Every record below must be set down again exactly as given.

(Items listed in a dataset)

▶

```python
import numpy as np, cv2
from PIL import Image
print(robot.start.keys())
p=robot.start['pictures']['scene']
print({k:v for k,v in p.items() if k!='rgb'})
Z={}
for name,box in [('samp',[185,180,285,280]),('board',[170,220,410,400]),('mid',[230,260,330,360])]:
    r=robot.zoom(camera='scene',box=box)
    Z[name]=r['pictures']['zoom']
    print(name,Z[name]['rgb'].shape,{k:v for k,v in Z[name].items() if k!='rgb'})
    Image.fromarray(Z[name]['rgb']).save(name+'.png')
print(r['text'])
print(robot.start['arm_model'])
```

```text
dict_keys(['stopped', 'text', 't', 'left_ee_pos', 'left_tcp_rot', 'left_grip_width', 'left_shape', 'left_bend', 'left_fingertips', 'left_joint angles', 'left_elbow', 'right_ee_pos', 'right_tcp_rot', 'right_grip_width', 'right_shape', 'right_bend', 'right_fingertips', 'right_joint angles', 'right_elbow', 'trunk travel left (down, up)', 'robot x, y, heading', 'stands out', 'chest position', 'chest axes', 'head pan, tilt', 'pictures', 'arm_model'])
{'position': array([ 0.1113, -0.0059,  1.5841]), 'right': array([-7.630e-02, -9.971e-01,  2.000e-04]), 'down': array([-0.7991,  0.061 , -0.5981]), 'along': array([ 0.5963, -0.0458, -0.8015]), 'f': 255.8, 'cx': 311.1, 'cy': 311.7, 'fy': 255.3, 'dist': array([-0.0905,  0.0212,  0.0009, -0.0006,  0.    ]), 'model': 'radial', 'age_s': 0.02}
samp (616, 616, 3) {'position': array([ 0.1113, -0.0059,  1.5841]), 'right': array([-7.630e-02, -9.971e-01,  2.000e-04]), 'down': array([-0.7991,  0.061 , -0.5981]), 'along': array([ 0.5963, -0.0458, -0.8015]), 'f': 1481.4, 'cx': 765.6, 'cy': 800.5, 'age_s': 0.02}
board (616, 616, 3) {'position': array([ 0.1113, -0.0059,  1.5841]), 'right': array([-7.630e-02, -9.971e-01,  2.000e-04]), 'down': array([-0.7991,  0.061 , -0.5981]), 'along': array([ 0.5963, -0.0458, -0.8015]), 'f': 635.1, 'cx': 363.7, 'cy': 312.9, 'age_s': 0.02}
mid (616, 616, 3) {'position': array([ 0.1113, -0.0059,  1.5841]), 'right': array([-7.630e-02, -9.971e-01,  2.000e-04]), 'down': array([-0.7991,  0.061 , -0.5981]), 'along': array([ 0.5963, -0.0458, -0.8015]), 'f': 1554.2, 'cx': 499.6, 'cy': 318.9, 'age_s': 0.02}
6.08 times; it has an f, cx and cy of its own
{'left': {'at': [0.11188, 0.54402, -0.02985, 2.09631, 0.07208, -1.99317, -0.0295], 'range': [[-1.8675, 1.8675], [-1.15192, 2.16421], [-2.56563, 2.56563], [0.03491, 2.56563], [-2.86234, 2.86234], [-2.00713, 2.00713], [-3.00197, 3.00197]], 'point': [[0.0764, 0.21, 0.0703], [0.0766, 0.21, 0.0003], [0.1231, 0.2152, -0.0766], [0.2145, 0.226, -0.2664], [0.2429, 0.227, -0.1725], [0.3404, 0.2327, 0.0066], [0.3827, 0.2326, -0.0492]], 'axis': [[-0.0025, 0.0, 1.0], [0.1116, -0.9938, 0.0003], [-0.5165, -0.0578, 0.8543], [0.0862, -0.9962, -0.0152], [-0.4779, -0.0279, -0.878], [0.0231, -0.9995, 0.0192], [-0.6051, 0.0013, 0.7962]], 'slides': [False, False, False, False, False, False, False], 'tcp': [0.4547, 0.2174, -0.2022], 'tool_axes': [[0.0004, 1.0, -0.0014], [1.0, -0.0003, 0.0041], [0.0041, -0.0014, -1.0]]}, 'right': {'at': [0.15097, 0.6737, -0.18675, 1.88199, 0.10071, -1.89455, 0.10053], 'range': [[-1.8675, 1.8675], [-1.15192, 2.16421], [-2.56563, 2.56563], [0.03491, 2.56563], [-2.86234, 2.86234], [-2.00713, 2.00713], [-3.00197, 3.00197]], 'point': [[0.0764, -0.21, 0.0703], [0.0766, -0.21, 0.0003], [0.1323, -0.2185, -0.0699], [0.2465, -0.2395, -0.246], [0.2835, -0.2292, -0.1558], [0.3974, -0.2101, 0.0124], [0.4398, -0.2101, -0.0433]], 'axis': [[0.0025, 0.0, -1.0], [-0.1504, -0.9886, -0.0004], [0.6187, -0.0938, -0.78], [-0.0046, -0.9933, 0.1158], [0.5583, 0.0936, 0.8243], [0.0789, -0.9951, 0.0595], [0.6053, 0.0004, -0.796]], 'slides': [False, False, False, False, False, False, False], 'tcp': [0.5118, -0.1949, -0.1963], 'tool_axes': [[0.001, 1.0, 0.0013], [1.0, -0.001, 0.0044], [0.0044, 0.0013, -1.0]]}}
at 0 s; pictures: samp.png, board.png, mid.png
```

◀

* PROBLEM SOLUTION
```python
import numpy as np, cv2
from PIL import Image
print(robot.start.keys())
p=robot.start['pictures']['scene']
print({k:v for k,v in p.items() if k!='rgb'})
Z={}
for name,box in [('samp',[185,180,285,280]),('board',[170,220,410,400]),('mid',[230,260,330,360])]:
    r=robot.zoom(camera='scene',box=box)
    Z[name]=r['pictures']['zoom']
    print(name,Z[name]['rgb'].shape,{k:v for k,v in Z[name].items() if k!='rgb'})
    Image.fromarray(Z[name]['rgb']).save(name+'.png')
print(r['text'])
print(robot.start['arm_model'])
```

```text
dict_keys(['stopped', 'text', 't', 'left_ee_pos', 'left_tcp_rot', 'left_grip_width', 'left_shape', 'left_bend', 'left_fingertips', 'left_joint angles', 'left_elbow', 'right_ee_pos', 'right_tcp_rot', 'right_grip_width', 'right_shape', 'right_bend', 'right_fingertips', 'right_joint angles', 'right_elbow', 'trunk travel left (down, up)', 'robot x, y, heading', 'stands out', 'chest position', 'chest axes', 'head pan, tilt', 'pictures', 'arm_model'])
{'position': array([ 0.1113, -0.0059,  1.5841]), 'right': array([-7.630e-02, -9.971e-01,  2.000e-04]), 'down': array([-0.7991,  0.061 , -0.5981]), 'along': array([ 0.5963, -0.0458, -0.8015]), 'f': 255.8, 'cx': 311.1, 'cy': 311.7, 'fy': 255.3, 'dist': array([-0.0905,  0.0212,  0.0009, -0.0006,  0.    ]), 'model': 'radial', 'age_s': 0.02}
samp (616, 616, 3) {'position': array([ 0.1113, -0.0059,  1.5841]), 'right': array([-7.630e-02, -9.971e-01,  2.000e-04]), 'down': array([-0.7991,  0.061 , -0.5981]), 'along': array([ 0.5963, -0.0458, -0.8015]), 'f': 1481.4, 'cx': 765.6, 'cy': 800.5, 'age_s': 0.02}
board (616, 616, 3) {'position': array([ 0.1113, -0.0059,  1.5841]), 'right': array([-7.630e-02, -9.971e-01,  2.000e-04]), 'down': array([-0.7991,  0.061 , -0.5981]), 'along': array([ 0.5963, -0.0458, -0.8015]), 'f': 635.1, 'cx': 363.7, 'cy': 312.9, 'age_s': 0.02}
mid (616, 616, 3) {'position': array([ 0.1113, -0.0059,  1.5841]), 'right': array([-7.630e-02, -9.971e-01,  2.000e-04]), 'down': array([-0.7991,  0.061 , -0.5981]), 'along': array([ 0.5963, -0.0458, -0.8015]), 'f': 1554.2, 'cx': 499.6, 'cy': 318.9, 'age_s': 0.02}
6.08 times; it has an f, cx and cy of its own
{'left': {'at': [0.11188, 0.54402, -0.02985, 2.09631, 0.07208, -1.99317, -0.0295], 'range': [[-1.8675, 1.8675], [-1.15192, 2.16421], [-2.56563, 2.56563], [0.03491, 2.56563], [-2.86234, 2.86234], [-2.00713, 2.00713], [-3.00197, 3.00197]], 'point': [[0.0764, 0.21, 0.0703], [0.0766, 0.21, 0.0003], [0.1231, 0.2152, -0.0766], [0.2145, 0.226, -0.2664], [0.2429, 0.227, -0.1725], [0.3404, 0.2327, 0.0066], [0.3827, 0.2326, -0.0492]], 'axis': [[-0.0025, 0.0, 1.0], [0.1116, -0.9938, 0.0003], [-0.5165, -0.0578, 0.8543], [0.0862, -0.9962, -0.0152], [-0.4779, -0.0279, -0.878], [0.0231, -0.9995, 0.0192], [-0.6051, 0.0013, 0.7962]], 'slides': [False, False, False, False, False, False, False], 'tcp': [0.4547, 0.2174, -0.2022], 'tool_axes': [[0.0004, 1.0, -0.0014], [1.0, -0.0003, 0.0041], [0.0041, -0.0014, -1.0]]}, 'right': {'at': [0.15097, 0.6737, -0.18675, 1.88199, 0.10071, -1.89455, 0.10053], 'range': [[-1.8675, 1.8675], [-1.15192, 2.16421], [-2.56563, 2.56563], [0.03491, 2.56563], [-2.86234, 2.86234], [-2.00713, 2.00713], [-3.00197, 3.00197]], 'point': [[0.0764, -0.21, 0.0703], [0.0766, -0.21, 0.0003], [0.1323, -0.2185, -0.0699], [0.2465, -0.2395, -0.246], [0.2835, -0.2292, -0.1558], [0.3974, -0.2101, 0.0124], [0.4398, -0.2101, -0.0433]], 'axis': [[0.0025, 0.0, -1.0], [-0.1504, -0.9886, -0.0004], [0.6187, -0.0938, -0.78], [-0.0046, -0.9933, 0.1158], [0.5583, 0.0936, 0.8243], [0.0789, -0.9951, 0.0595], [0.6053, 0.0004, -0.796]], 'slides': [False, False, False, False, False, False, False], 'tcp': [0.5118, -0.1949, -0.1963], 'tool_axes': [[0.001, 1.0, 0.0013], [1.0, -0.001, 0.0044], [0.0044, 0.0013, -1.0]]}}
at 0 s; pictures: samp.png, board.png, mid.png
```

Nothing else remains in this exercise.